Oliver Burkeman has written a handbook for what the English Romantic poet John Keats called “negative capability,” or living with “uncertainties, mysteries, (and) doubts” without feeling miserable. Burkeman neatly explains why positive psychology often backfires and what philosophy and psychology have to say about the “negative path to happiness.” From Stoicism to Eckhart Tolle, Buddhist non-attachment to the Museum of Failure, Burkeman explores a range of ideas and practices. In the tradition of other recent “immersion journalists” (like A. J. Jacobs) Burkeman actually visits his subjects when possible and tries the practices he writes about. For example, he takes a week long silent retreat at the Insight Meditation Society in Massachusetts, recreates psychologist Albert Ellis’s “subway-station exercise” on the London Underground, and visits a cemetery in a Mexican village to experience The Day of the Dead. In the final chapter he offers “an interim status report” to explain how these experiences and approaches worked in his own life.

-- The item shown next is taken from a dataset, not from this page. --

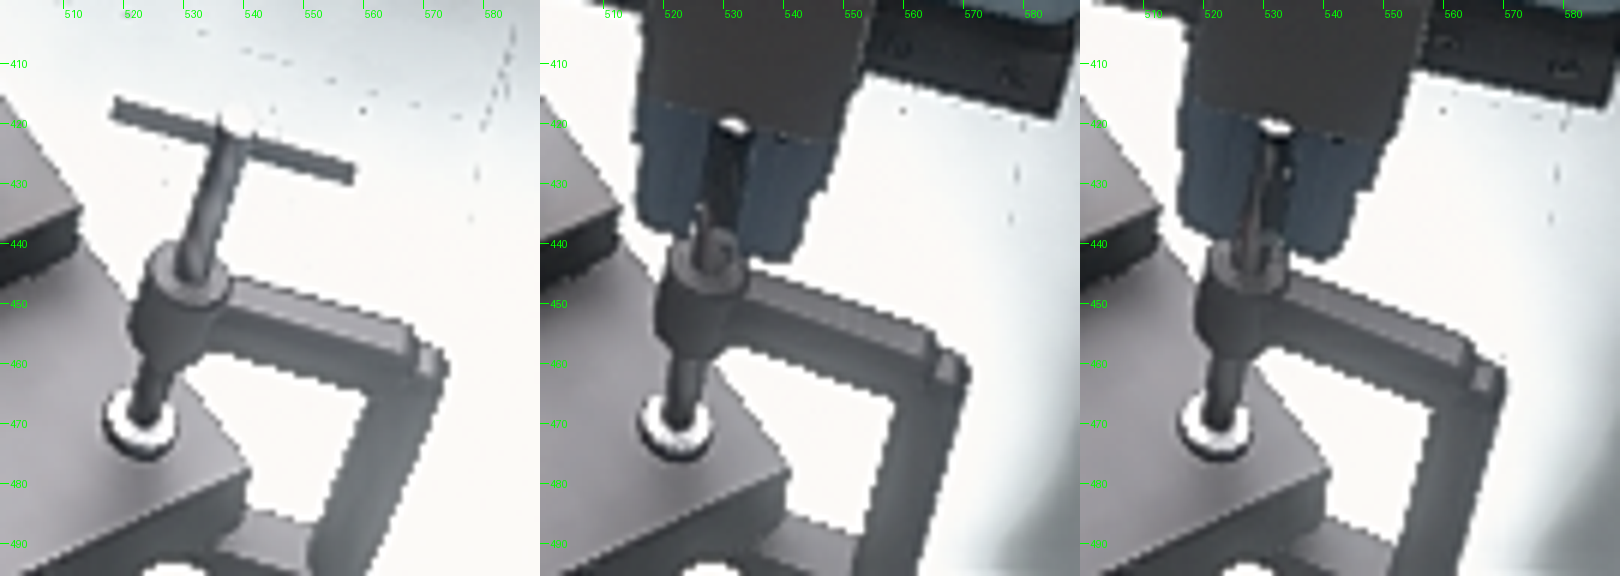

One of the reasons this book is so delightful is that Burkeman reveals his own doubts, and then admits when something works or makes more sense than he’d first suspected. Unsurprising for a reporter for The Guardian with a weekly column (This Column Will Save Change Life) he’s also an excellent writer, clear and smart and spot on. I think a cynical teenager would probably identify with his very modern, slightly skeptical point of view. It lends Burkeman’s conclusions a greater authority, because if someone bright and observant like him has been won over by Echkart Tolle’s “palpable stillness, which seeped into the corners of the small Vancouver apartment and by the end of an afternoon’s conversation, into me” than perhaps Tolle’s not just some Oprah-anointed guru nutter.

Burkeman has convinced me to work on my negative capability. Read this book and you’ll probably want to as well.